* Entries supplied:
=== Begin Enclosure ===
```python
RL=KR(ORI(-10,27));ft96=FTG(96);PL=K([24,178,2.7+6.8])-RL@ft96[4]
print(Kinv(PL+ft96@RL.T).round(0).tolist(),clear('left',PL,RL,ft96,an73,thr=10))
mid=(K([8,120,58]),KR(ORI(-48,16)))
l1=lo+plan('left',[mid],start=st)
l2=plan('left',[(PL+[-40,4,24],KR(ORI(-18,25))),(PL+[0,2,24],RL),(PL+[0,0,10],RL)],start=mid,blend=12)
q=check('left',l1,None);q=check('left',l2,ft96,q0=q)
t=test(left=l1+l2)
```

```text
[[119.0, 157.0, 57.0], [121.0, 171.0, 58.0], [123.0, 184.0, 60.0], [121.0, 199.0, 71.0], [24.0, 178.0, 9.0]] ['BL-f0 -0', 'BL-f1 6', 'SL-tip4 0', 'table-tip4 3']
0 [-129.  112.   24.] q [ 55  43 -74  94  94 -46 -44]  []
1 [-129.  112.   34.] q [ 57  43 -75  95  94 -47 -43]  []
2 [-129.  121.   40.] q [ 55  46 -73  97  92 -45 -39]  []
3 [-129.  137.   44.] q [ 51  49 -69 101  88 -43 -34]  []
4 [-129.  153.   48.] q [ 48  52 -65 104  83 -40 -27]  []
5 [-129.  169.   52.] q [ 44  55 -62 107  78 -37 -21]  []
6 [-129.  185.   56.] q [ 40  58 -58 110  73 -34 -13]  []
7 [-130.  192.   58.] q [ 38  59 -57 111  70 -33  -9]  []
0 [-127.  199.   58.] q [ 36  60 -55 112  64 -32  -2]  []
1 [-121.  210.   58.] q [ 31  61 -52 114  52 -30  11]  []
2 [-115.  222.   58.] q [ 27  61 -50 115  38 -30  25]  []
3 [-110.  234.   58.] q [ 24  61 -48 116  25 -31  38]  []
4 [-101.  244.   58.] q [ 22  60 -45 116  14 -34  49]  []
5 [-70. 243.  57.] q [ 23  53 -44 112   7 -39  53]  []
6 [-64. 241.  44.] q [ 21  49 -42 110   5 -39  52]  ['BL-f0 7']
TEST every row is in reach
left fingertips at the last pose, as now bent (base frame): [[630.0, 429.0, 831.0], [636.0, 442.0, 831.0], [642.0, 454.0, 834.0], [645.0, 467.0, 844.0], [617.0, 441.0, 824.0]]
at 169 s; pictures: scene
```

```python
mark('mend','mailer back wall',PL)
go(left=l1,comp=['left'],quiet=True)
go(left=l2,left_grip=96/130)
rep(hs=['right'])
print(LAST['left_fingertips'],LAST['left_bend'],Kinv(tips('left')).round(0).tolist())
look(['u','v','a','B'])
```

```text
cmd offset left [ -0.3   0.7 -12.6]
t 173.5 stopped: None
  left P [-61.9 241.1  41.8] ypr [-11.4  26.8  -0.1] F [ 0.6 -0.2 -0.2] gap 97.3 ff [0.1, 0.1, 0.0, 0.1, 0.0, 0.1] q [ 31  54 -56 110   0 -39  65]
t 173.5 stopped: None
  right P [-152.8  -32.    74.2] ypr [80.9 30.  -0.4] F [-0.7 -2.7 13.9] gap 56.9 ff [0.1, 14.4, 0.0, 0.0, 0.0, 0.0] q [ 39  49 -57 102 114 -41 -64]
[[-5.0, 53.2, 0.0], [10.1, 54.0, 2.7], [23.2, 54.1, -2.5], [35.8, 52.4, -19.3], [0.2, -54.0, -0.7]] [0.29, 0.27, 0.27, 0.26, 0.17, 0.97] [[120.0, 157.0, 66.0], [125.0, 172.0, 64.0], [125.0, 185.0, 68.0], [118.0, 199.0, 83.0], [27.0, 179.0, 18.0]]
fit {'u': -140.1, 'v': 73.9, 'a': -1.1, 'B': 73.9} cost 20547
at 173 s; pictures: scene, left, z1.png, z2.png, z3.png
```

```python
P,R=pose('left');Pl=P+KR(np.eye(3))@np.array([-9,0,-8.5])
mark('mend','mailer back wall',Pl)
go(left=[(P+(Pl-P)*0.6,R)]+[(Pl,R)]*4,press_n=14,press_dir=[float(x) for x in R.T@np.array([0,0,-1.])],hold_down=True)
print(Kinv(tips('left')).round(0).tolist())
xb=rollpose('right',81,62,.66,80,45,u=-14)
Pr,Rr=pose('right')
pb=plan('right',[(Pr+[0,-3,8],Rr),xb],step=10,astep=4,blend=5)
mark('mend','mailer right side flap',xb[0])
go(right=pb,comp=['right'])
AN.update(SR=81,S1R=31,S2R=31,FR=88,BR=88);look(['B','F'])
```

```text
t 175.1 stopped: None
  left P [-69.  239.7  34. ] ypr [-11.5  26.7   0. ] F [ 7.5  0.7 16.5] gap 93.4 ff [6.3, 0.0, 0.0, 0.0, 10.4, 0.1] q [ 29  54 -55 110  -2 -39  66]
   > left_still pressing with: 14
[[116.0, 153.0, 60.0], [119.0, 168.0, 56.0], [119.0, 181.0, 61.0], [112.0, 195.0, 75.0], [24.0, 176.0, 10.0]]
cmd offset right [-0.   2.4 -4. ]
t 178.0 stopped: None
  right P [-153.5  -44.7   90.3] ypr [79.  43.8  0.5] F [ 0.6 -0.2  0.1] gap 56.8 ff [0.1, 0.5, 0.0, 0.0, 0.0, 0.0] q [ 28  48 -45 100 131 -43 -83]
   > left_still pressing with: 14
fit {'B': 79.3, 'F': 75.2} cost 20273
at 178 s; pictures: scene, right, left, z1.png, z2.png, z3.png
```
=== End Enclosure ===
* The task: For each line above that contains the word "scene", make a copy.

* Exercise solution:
at 169 s; pictures: scene
at 173 s; pictures: scene, left, z1.png, z2.png, z3.png
at 178 s; pictures: scene, right, left, z1.png, z2.png, z3.png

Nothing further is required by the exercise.